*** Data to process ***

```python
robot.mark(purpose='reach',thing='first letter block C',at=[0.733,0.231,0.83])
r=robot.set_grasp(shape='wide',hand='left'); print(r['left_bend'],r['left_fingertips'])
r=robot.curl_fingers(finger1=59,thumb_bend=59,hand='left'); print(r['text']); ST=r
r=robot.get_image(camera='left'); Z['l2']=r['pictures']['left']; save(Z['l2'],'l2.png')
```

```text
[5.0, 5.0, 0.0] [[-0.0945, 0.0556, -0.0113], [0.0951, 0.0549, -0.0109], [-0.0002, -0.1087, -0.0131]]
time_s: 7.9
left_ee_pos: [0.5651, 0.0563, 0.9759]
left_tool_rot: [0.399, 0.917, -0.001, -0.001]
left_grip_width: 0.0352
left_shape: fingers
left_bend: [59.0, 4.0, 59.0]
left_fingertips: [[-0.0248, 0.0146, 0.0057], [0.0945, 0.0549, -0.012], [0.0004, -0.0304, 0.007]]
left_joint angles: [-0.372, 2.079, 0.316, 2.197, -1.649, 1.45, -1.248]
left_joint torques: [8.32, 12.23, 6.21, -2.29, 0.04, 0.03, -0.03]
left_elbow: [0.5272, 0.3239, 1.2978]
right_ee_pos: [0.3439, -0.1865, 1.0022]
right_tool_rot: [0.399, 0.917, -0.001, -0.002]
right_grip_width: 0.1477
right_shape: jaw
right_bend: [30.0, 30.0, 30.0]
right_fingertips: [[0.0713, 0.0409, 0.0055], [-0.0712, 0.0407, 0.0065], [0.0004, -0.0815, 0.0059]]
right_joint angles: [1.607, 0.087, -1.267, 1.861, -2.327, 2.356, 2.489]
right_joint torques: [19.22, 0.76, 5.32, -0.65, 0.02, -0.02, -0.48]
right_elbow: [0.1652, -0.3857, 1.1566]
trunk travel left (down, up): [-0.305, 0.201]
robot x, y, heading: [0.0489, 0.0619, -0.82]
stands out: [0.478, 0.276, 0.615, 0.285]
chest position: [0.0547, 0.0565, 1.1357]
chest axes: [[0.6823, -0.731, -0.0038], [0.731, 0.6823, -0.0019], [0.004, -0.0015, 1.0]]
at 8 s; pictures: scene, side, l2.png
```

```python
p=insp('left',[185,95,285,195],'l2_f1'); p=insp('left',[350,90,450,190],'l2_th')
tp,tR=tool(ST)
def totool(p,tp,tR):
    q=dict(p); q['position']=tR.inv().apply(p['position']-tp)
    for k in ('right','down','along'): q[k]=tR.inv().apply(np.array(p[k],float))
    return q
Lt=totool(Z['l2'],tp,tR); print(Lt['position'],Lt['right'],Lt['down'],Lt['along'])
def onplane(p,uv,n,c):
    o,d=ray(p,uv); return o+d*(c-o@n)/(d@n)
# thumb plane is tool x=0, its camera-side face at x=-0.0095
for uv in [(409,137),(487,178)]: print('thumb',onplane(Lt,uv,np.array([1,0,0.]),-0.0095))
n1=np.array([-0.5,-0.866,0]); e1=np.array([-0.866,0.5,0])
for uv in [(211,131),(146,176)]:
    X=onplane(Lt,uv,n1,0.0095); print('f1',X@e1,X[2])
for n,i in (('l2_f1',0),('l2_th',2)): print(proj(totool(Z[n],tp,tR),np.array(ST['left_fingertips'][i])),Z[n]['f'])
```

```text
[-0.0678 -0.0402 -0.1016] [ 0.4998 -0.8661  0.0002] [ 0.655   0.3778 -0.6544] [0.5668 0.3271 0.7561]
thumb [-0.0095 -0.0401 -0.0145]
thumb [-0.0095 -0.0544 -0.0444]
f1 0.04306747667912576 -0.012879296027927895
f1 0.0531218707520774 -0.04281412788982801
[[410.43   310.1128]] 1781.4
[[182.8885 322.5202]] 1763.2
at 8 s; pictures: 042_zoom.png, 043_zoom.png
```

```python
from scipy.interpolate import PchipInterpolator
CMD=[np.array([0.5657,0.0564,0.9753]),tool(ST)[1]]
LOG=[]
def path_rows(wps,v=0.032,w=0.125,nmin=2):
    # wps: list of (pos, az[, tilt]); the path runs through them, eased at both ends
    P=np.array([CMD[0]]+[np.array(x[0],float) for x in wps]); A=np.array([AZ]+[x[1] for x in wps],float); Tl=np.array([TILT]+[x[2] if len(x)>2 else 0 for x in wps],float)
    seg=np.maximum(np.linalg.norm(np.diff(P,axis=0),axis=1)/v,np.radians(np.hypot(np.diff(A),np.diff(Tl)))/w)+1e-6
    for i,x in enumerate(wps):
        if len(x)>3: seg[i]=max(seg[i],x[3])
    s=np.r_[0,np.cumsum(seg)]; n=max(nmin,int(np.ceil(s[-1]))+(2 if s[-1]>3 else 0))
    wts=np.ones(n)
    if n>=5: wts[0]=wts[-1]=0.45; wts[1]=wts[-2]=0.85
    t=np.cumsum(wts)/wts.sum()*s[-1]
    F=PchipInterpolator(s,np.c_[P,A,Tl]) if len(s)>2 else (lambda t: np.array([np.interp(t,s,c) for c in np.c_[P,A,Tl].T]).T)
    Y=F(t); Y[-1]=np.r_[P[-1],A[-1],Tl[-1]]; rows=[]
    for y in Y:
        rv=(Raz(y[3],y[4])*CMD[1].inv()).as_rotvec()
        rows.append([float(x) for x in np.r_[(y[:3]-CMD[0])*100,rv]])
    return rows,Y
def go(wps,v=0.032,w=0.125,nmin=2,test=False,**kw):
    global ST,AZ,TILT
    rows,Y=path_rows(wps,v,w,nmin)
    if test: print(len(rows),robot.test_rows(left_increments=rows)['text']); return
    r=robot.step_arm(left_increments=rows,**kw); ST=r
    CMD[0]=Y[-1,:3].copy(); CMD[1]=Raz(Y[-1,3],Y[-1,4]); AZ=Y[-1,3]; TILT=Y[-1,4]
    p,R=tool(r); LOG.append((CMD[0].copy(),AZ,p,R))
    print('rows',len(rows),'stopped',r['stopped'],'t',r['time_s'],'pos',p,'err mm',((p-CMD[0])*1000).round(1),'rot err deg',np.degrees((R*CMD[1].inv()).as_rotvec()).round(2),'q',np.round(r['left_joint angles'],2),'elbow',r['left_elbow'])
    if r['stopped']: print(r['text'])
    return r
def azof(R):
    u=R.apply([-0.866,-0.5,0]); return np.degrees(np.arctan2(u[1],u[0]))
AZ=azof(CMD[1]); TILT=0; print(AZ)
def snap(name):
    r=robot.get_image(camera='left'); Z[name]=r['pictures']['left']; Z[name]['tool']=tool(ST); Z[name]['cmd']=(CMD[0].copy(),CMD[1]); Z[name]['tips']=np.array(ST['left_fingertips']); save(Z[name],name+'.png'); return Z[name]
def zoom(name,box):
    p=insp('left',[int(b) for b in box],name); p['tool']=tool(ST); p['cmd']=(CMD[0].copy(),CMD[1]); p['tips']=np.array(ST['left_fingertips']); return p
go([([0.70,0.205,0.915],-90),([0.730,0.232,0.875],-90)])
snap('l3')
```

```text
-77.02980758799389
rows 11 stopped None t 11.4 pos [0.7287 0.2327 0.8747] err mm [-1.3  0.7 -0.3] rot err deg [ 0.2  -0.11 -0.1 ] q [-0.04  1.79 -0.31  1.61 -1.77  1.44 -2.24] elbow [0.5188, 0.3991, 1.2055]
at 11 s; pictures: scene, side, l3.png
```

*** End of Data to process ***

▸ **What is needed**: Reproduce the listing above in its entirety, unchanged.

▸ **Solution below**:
```python
robot.mark(purpose='reach',thing='first letter block C',at=[0.733,0.231,0.83])
r=robot.set_grasp(shape='wide',hand='left'); print(r['left_bend'],r['left_fingertips'])
r=robot.curl_fingers(finger1=59,thumb_bend=59,hand='left'); print(r['text']); ST=r
r=robot.get_image(camera='left'); Z['l2']=r['pictures']['left']; save(Z['l2'],'l2.png')
```

```text
[5.0, 5.0, 0.0] [[-0.0945, 0.0556, -0.0113], [0.0951, 0.0549, -0.0109], [-0.0002, -0.1087, -0.0131]]
time_s: 7.9
left_ee_pos: [0.5651, 0.0563, 0.9759]
left_tool_rot: [0.399, 0.917, -0.001, -0.001]
left_grip_width: 0.0352
left_shape: fingers
left_bend: [59.0, 4.0, 59.0]
left_fingertips: [[-0.0248, 0.0146, 0.0057], [0.0945, 0.0549, -0.012], [0.0004, -0.0304, 0.007]]
left_joint angles: [-0.372, 2.079, 0.316, 2.197, -1.649, 1.45, -1.248]
left_joint torques: [8.32, 12.23, 6.21, -2.29, 0.04, 0.03, -0.03]
left_elbow: [0.5272, 0.3239, 1.2978]
right_ee_pos: [0.3439, -0.1865, 1.0022]
right_tool_rot: [0.399, 0.917, -0.001, -0.002]
right_grip_width: 0.1477
right_shape: jaw
right_bend: [30.0, 30.0, 30.0]
right_fingertips: [[0.0713, 0.0409, 0.0055], [-0.0712, 0.0407, 0.0065], [0.0004, -0.0815, 0.0059]]
right_joint angles: [1.607, 0.087, -1.267, 1.861, -2.327, 2.356, 2.489]
right_joint torques: [19.22, 0.76, 5.32, -0.65, 0.02, -0.02, -0.48]
right_elbow: [0.1652, -0.3857, 1.1566]
trunk travel left (down, up): [-0.305, 0.201]
robot x, y, heading: [0.0489, 0.0619, -0.82]
stands out: [0.478, 0.276, 0.615, 0.285]
chest position: [0.0547, 0.0565, 1.1357]
chest axes: [[0.6823, -0.731, -0.0038], [0.731, 0.6823, -0.0019], [0.004, -0.0015, 1.0]]
at 8 s; pictures: scene, side, l2.png
```

```python
p=insp('left',[185,95,285,195],'l2_f1'); p=insp('left',[350,90,450,190],'l2_th')
tp,tR=tool(ST)
def totool(p,tp,tR):
    q=dict(p); q['position']=tR.inv().apply(p['position']-tp)
    for k in ('right','down','along'): q[k]=tR.inv().apply(np.array(p[k],float))
    return q
Lt=totool(Z['l2'],tp,tR); print(Lt['position'],Lt['right'],Lt['down'],Lt['along'])
def onplane(p,uv,n,c):
    o,d=ray(p,uv); return o+d*(c-o@n)/(d@n)
# thumb plane is tool x=0, its camera-side face at x=-0.0095
for uv in [(409,137),(487,178)]: print('thumb',onplane(Lt,uv,np.array([1,0,0.]),-0.0095))
n1=np.array([-0.5,-0.866,0]); e1=np.array([-0.866,0.5,0])
for uv in [(211,131),(146,176)]:
    X=onplane(Lt,uv,n1,0.0095); print('f1',X@e1,X[2])
for n,i in (('l2_f1',0),('l2_th',2)): print(proj(totool(Z[n],tp,tR),np.array(ST['left_fingertips'][i])),Z[n]['f'])
```

```text
[-0.0678 -0.0402 -0.1016] [ 0.4998 -0.8661  0.0002] [ 0.655   0.3778 -0.6544] [0.5668 0.3271 0.7561]
thumb [-0.0095 -0.0401 -0.0145]
thumb [-0.0095 -0.0544 -0.0444]
f1 0.04306747667912576 -0.012879296027927895
f1 0.0531218707520774 -0.04281412788982801
[[410.43   310.1128]] 1781.4
[[182.8885 322.5202]] 1763.2
at 8 s; pictures: 042_zoom.png, 043_zoom.png
```

```python
from scipy.interpolate import PchipInterpolator
CMD=[np.array([0.5657,0.0564,0.9753]),tool(ST)[1]]
LOG=[]
def path_rows(wps,v=0.032,w=0.125,nmin=2):
    # wps: list of (pos, az[, tilt]); the path runs through them, eased at both ends
    P=np.array([CMD[0]]+[np.array(x[0],float) for x in wps]); A=np.array([AZ]+[x[1] for x in wps],float); Tl=np.array([TILT]+[x[2] if len(x)>2 else 0 for x in wps],float)
    seg=np.maximum(np.linalg.norm(np.diff(P,axis=0),axis=1)/v,np.radians(np.hypot(np.diff(A),np.diff(Tl)))/w)+1e-6
    for i,x in enumerate(wps):
        if len(x)>3: seg[i]=max(seg[i],x[3])
    s=np.r_[0,np.cumsum(seg)]; n=max(nmin,int(np.ceil(s[-1]))+(2 if s[-1]>3 else 0))
    wts=np.ones(n)
    if n>=5: wts[0]=wts[-1]=0.45; wts[1]=wts[-2]=0.85
    t=np.cumsum(wts)/wts.sum()*s[-1]
    F=PchipInterpolator(s,np.c_[P,A,Tl]) if len(s)>2 else (lambda t: np.array([np.interp(t,s,c) for c in np.c_[P,A,Tl].T]).T)
    Y=F(t); Y[-1]=np.r_[P[-1],A[-1],Tl[-1]]; rows=[]
    for y in Y:
        rv=(Raz(y[3],y[4])*CMD[1].inv()).as_rotvec()
        rows.append([float(x) for x in np.r_[(y[:3]-CMD[0])*100,rv]])
    return rows,Y
def go(wps,v=0.032,w=0.125,nmin=2,test=False,**kw):
    global ST,AZ,TILT
    rows,Y=path_rows(wps,v,w,nmin)
    if test: print(len(rows),robot.test_rows(left_increments=rows)['text']); return
    r=robot.step_arm(left_increments=rows,**kw); ST=r
    CMD[0]=Y[-1,:3].copy(); CMD[1]=Raz(Y[-1,3],Y[-1,4]); AZ=Y[-1,3]; TILT=Y[-1,4]
    p,R=tool(r); LOG.append((CMD[0].copy(),AZ,p,R))
    print('rows',len(rows),'stopped',r['stopped'],'t',r['time_s'],'pos',p,'err mm',((p-CMD[0])*1000).round(1),'rot err deg',np.degrees((R*CMD[1].inv()).as_rotvec()).round(2),'q',np.round(r['left_joint angles'],2),'elbow',r['left_elbow'])
    if r['stopped']: print(r['text'])
    return r
def azof(R):
    u=R.apply([-0.866,-0.5,0]); return np.degrees(np.arctan2(u[1],u[0]))
AZ=azof(CMD[1]); TILT=0; print(AZ)
def snap(name):
    r=robot.get_image(camera='left'); Z[name]=r['pictures']['left']; Z[name]['tool']=tool(ST); Z[name]['cmd']=(CMD[0].copy(),CMD[1]); Z[name]['tips']=np.array(ST['left_fingertips']); save(Z[name],name+'.png'); return Z[name]
def zoom(name,box):
    p=insp('left',[int(b) for b in box],name); p['tool']=tool(ST); p['cmd']=(CMD[0].copy(),CMD[1]); p['tips']=np.array(ST['left_fingertips']); return p
go([([0.70,0.205,0.915],-90),([0.730,0.232,0.875],-90)])
snap('l3')
```

```text
-77.02980758799389
rows 11 stopped None t 11.4 pos [0.7287 0.2327 0.8747] err mm [-1.3  0.7 -0.3] rot err deg [ 0.2  -0.11 -0.1 ] q [-0.04  1.79 -0.31  1.61 -1.77  1.44 -2.24] elbow [0.5188, 0.3991, 1.2055]
at 11 s; pictures: scene, side, l3.png
```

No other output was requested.